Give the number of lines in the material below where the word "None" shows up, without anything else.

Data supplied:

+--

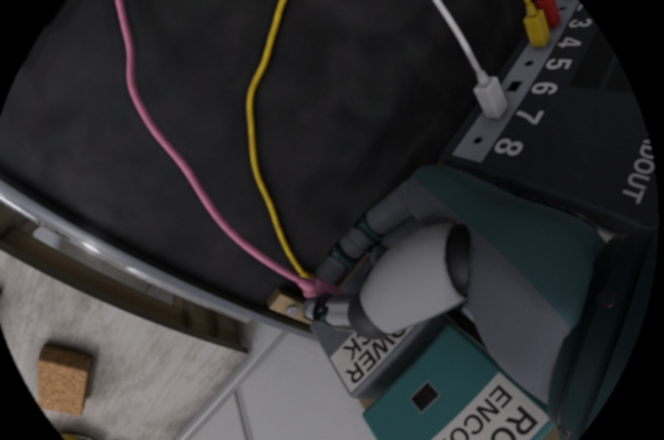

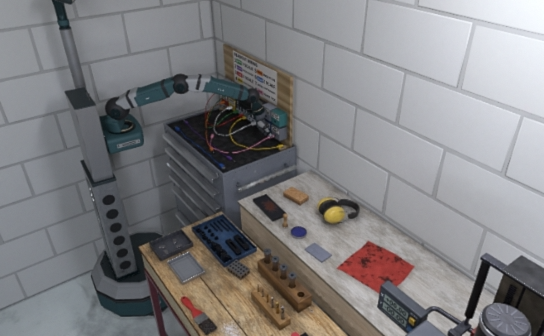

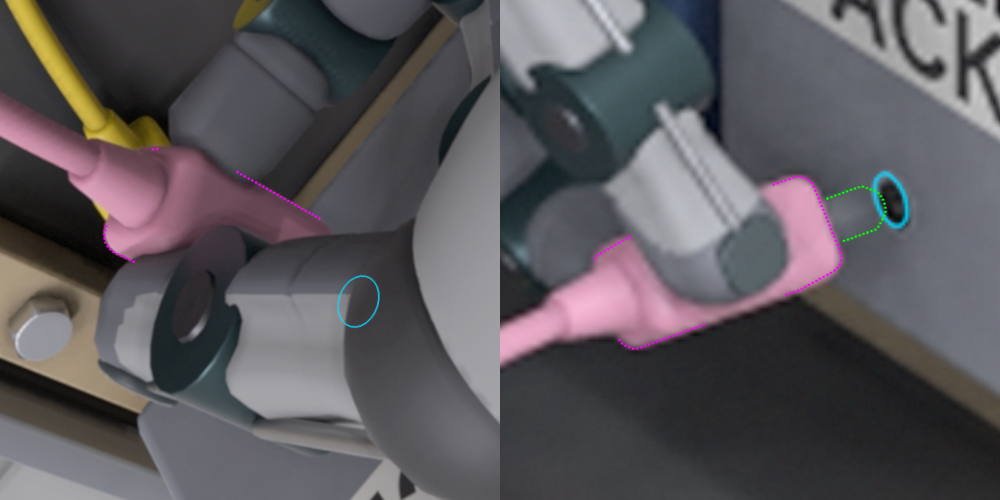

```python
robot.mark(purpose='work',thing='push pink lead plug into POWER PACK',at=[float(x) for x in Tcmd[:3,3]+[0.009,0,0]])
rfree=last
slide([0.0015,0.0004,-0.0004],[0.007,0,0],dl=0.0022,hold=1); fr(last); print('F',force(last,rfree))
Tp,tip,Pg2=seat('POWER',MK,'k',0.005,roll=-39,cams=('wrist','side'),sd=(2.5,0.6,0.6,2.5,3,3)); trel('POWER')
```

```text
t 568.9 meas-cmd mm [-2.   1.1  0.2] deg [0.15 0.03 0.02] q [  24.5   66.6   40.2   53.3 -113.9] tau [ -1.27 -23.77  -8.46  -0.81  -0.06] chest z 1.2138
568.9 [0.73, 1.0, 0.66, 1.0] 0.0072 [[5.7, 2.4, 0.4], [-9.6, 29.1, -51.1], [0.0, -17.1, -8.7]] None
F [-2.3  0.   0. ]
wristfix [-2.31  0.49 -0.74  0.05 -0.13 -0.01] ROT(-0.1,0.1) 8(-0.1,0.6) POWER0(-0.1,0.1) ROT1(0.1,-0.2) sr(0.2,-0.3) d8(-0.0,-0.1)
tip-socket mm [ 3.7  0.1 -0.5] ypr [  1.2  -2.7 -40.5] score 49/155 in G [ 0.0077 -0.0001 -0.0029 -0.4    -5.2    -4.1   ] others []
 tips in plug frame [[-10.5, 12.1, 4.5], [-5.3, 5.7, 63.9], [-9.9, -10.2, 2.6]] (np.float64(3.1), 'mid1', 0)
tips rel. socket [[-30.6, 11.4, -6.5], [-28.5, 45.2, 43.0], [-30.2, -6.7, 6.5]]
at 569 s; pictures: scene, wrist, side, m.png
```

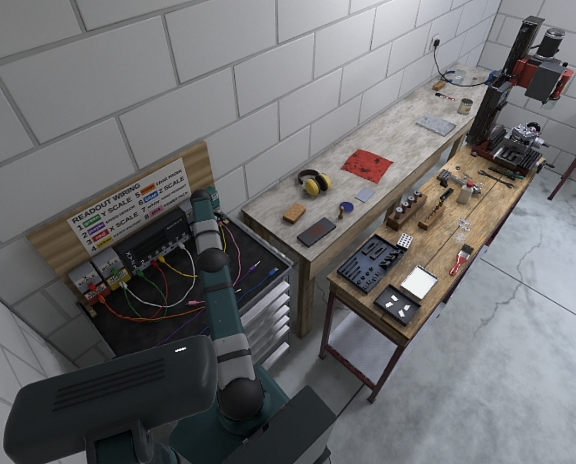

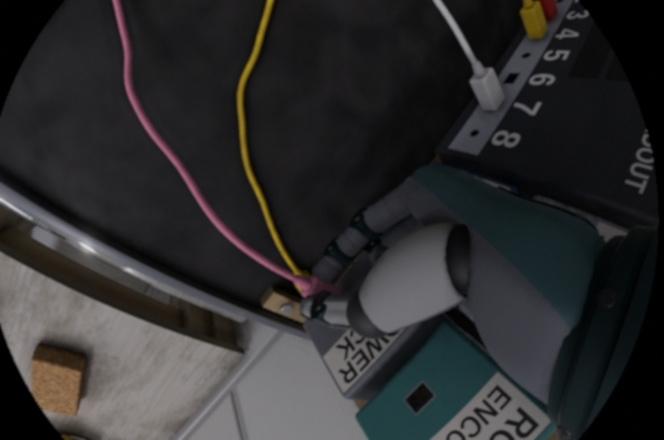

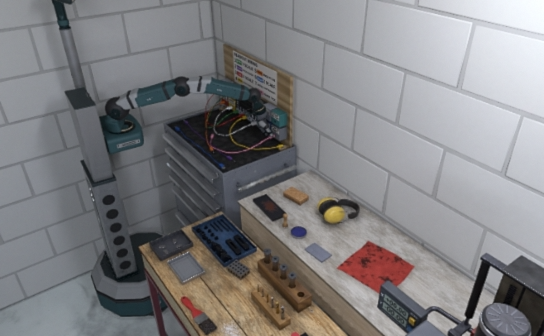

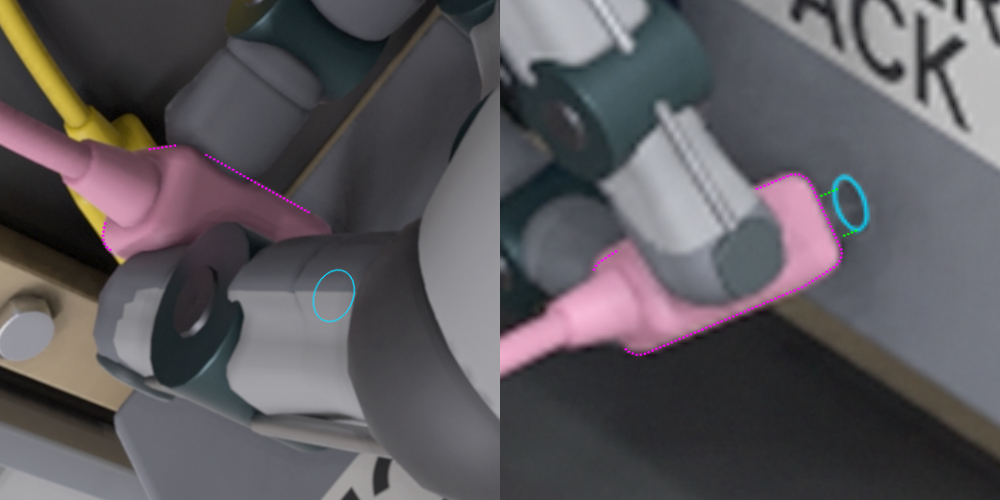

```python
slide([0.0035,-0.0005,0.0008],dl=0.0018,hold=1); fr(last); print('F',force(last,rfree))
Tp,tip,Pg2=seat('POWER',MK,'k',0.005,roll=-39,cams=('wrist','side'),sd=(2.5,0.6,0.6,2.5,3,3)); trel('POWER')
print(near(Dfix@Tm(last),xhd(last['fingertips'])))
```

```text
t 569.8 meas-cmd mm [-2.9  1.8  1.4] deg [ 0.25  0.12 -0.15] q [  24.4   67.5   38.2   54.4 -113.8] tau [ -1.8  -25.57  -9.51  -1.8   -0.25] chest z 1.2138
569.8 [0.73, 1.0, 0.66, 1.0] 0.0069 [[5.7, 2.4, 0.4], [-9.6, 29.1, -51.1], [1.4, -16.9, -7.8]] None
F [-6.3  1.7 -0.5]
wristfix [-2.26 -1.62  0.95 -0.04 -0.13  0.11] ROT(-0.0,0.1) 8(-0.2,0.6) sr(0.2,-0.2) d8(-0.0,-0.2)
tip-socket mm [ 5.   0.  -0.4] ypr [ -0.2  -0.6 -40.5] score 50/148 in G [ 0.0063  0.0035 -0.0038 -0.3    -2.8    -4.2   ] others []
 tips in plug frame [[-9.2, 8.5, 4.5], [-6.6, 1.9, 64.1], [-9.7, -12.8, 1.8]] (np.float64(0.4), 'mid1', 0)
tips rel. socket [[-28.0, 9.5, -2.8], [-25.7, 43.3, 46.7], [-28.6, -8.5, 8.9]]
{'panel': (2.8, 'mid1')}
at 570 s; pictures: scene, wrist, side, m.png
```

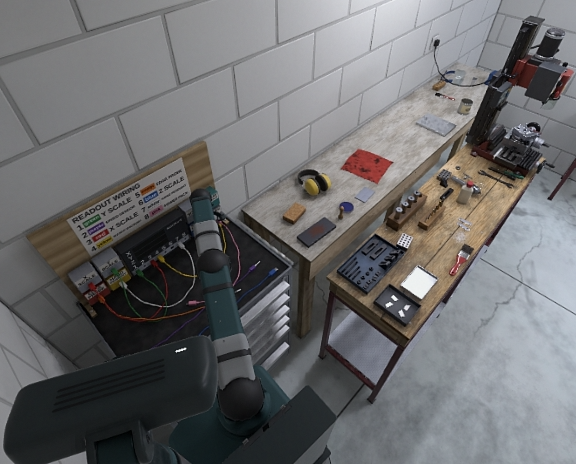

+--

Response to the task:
2